Patient engagement is advocated widely across health systems worldwide, but what we mean by “engagement” differs greatly depending on context. Consider two scenarios: a patient working with her doctor to decide on a cancer treatment, and a patient representative helping design a cancer research trial. Both fall under “patient engagement,” yet they involve distinctly different roles and impacts. We should start distinguishing primary from secondary engagement to clarify discourse and improve evaluation and implementation.
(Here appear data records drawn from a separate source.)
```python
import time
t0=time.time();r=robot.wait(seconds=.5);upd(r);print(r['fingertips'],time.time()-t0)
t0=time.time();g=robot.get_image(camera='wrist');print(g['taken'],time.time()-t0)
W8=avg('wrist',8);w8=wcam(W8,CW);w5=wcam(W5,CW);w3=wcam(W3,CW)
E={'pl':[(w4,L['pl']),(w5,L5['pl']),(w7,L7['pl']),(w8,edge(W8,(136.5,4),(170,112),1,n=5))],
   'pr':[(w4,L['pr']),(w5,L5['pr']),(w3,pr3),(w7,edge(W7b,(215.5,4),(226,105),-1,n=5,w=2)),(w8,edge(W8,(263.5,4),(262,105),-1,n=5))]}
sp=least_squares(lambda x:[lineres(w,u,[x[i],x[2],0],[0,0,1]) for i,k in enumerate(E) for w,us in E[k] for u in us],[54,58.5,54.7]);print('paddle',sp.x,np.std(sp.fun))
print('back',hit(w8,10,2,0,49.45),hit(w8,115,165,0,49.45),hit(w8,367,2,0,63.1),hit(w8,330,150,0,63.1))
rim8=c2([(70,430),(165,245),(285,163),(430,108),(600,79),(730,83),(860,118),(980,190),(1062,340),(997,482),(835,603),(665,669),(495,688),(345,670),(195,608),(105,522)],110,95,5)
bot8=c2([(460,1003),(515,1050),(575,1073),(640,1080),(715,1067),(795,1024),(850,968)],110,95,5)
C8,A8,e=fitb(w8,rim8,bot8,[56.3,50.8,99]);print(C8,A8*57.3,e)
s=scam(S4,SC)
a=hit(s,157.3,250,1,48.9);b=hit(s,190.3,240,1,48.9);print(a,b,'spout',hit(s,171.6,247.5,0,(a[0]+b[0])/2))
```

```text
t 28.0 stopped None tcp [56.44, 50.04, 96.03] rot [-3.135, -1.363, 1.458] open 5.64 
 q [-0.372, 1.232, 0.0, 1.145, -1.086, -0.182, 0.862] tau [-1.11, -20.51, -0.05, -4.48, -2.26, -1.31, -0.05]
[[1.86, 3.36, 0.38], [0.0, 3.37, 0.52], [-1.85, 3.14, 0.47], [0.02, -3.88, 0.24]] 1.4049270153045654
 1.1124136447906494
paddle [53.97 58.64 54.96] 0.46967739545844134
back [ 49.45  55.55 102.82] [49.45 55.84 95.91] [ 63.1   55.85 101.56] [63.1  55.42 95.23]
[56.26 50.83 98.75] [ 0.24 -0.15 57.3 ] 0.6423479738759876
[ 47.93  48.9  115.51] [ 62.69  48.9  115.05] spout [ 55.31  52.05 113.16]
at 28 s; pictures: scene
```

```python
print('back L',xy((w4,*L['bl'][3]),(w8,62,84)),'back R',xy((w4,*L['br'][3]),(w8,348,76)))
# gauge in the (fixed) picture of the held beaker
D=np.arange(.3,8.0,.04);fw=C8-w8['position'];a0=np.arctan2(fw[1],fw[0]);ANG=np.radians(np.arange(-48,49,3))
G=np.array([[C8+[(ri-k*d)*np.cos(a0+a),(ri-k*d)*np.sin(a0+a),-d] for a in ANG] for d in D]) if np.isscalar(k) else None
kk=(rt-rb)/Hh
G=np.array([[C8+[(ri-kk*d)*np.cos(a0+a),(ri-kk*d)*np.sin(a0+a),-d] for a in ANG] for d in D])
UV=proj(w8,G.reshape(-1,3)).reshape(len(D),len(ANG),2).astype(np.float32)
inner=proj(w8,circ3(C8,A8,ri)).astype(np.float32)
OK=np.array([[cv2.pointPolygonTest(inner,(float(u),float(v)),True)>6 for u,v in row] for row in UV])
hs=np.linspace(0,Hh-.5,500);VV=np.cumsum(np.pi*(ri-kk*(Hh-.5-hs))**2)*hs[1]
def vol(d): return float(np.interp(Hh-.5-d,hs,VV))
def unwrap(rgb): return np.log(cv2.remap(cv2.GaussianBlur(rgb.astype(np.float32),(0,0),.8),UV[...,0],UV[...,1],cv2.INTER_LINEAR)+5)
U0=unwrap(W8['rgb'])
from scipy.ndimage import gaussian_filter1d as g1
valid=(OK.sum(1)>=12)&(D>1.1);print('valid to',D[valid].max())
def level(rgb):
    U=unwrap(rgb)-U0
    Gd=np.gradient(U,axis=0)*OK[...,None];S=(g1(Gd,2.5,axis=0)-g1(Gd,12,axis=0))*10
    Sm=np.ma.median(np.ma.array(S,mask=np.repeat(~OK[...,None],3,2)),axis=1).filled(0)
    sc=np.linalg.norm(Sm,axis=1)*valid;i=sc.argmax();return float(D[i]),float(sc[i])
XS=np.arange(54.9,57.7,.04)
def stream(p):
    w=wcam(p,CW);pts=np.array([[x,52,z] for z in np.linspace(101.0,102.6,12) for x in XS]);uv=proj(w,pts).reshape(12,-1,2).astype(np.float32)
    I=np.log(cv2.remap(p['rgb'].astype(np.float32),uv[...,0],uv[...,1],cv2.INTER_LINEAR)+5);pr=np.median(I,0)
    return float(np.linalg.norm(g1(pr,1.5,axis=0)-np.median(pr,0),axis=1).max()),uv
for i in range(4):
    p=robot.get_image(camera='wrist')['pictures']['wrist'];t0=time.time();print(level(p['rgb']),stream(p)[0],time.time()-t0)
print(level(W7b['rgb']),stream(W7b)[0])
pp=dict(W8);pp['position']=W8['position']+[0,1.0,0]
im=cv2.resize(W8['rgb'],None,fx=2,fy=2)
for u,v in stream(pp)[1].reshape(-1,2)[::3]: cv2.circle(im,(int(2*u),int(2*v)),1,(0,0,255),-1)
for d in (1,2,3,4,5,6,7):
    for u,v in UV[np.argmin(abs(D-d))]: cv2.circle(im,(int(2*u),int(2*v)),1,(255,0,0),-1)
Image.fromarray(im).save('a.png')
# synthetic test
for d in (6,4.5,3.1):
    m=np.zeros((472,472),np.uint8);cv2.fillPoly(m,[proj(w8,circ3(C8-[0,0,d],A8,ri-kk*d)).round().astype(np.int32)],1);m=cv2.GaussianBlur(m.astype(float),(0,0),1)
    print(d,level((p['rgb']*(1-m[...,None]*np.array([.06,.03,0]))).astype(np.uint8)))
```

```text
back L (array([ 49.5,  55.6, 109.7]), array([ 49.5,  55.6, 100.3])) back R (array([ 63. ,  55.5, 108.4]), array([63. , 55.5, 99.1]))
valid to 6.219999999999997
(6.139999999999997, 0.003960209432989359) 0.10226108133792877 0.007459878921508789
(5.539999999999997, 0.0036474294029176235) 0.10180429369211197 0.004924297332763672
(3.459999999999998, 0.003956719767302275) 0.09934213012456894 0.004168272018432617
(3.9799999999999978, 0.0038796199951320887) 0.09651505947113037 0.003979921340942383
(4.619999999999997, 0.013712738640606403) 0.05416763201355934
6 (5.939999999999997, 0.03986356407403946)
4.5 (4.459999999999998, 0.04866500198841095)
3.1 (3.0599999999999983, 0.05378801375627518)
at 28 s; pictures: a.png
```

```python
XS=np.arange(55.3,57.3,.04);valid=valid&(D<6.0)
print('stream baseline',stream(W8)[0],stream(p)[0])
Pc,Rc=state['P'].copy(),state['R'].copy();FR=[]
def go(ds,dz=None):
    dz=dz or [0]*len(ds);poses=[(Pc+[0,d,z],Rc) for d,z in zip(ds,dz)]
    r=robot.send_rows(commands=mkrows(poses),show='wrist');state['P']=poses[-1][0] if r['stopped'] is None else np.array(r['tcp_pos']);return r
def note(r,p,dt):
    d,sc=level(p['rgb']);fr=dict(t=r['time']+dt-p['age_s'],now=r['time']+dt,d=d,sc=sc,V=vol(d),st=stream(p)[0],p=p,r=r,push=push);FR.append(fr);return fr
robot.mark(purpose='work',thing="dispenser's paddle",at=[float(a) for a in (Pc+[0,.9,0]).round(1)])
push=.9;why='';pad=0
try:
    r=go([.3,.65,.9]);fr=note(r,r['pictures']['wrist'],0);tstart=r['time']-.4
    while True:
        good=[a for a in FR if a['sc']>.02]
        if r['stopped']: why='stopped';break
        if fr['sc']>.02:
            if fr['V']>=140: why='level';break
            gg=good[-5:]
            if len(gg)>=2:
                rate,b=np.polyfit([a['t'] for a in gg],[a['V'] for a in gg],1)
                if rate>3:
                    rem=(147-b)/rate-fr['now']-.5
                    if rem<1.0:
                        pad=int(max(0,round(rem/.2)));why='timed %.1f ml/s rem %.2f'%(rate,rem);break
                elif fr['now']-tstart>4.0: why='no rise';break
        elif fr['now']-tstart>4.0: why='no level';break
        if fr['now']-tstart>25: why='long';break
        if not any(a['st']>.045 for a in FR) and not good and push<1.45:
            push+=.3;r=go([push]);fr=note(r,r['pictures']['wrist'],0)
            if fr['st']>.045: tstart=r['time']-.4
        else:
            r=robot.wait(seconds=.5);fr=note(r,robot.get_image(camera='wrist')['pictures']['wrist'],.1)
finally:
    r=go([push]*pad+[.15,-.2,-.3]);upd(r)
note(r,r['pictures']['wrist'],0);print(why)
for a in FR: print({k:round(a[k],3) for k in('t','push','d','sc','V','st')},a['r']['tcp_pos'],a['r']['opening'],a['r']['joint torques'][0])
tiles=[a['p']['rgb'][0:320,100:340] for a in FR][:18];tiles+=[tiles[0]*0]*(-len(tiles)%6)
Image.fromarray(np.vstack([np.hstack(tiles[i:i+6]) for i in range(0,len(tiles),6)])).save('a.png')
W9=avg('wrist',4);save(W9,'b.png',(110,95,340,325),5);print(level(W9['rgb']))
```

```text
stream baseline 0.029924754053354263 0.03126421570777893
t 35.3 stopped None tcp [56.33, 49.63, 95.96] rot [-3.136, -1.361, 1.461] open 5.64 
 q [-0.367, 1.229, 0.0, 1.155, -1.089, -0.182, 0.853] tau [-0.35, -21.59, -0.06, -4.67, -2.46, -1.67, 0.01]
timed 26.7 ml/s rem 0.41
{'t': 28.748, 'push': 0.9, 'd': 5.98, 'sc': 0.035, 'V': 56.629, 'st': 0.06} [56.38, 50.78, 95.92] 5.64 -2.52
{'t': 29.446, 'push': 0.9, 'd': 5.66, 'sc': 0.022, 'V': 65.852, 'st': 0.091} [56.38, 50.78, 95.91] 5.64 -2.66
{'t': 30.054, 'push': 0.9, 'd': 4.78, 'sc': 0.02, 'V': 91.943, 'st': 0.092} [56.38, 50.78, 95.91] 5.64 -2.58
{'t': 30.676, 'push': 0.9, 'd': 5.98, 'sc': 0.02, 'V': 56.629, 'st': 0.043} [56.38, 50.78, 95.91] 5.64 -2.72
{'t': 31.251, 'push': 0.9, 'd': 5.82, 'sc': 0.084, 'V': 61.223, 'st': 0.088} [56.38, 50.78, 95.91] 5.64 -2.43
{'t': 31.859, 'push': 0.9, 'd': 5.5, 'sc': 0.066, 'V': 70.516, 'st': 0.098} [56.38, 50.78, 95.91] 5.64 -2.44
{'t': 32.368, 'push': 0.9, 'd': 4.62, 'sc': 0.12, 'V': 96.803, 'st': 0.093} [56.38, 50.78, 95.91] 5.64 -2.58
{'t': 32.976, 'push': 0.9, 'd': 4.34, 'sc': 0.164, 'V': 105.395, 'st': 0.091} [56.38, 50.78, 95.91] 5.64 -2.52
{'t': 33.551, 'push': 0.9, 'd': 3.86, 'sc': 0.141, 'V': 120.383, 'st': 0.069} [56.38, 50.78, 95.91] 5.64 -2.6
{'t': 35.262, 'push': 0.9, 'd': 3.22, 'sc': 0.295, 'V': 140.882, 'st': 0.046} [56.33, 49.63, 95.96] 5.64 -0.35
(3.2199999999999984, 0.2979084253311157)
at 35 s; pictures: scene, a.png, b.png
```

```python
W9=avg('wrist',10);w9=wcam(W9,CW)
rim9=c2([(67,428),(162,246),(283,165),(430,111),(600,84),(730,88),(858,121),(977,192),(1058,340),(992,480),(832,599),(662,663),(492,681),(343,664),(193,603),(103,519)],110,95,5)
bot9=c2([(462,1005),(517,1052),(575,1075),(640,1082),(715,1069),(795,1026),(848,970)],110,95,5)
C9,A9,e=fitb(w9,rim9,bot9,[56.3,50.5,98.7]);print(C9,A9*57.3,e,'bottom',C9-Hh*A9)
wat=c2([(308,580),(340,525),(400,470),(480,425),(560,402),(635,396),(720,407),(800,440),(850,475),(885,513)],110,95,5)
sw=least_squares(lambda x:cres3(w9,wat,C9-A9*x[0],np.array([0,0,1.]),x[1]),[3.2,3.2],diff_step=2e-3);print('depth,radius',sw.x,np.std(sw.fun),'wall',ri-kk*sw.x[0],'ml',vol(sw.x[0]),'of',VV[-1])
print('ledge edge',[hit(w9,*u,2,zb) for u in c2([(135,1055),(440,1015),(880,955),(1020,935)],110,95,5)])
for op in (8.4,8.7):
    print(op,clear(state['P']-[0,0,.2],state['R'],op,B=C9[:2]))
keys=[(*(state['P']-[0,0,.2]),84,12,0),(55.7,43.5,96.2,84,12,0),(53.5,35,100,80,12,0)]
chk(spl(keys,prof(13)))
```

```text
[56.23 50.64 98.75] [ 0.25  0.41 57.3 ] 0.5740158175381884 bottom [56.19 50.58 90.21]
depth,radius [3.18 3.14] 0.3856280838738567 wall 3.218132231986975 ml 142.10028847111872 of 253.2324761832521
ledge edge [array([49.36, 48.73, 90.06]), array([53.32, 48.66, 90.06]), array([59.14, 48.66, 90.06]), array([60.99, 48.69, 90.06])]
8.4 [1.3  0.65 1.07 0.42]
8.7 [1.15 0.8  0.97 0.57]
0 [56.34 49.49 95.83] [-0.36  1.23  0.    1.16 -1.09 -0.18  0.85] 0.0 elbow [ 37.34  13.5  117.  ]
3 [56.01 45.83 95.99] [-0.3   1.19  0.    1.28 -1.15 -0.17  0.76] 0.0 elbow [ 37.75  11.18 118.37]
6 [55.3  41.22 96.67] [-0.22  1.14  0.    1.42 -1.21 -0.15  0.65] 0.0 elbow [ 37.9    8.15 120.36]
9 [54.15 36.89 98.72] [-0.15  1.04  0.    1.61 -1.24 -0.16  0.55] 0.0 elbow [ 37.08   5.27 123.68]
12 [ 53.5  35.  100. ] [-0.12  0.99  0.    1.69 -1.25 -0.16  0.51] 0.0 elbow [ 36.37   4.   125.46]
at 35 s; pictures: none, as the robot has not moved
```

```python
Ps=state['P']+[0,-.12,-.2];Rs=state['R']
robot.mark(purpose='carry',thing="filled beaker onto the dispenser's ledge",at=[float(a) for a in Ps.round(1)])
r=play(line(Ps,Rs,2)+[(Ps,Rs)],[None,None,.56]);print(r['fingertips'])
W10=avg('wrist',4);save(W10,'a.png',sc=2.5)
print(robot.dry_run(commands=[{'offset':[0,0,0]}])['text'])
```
The Problem: One Term, Multiple Levels of Involvement
In current literature and policy, patient engagement is an umbrella concept encompassing everything from patients managing their own care and participating in research studies to patients helping shape health services and research. As a researcher and an educator in participatory methods, I often discuss patient engagement with various researchers and when asked if they engage patients in their research, not seldom they respond: “of course we engage patients, they are participants in our studies”. That is of course not the type of engagement I mean with my question, but rather engaging patients in the design of the studies, for example to help with the research questions, outcome measures, recruitment strategies etc. The lack of nuanced terminology for these differences is problematic.
We know that patient engagement is important. For example, a scoping review investigating the engagement of patients in their care, found effects on health outcomes, treatment adherence, and selfcare1. In parallel, a study of patient engagement in connection with a clinical study of women with advanced breast cancer found that engaging patient representatives to assist in the design of the study improved recruitment and retention2.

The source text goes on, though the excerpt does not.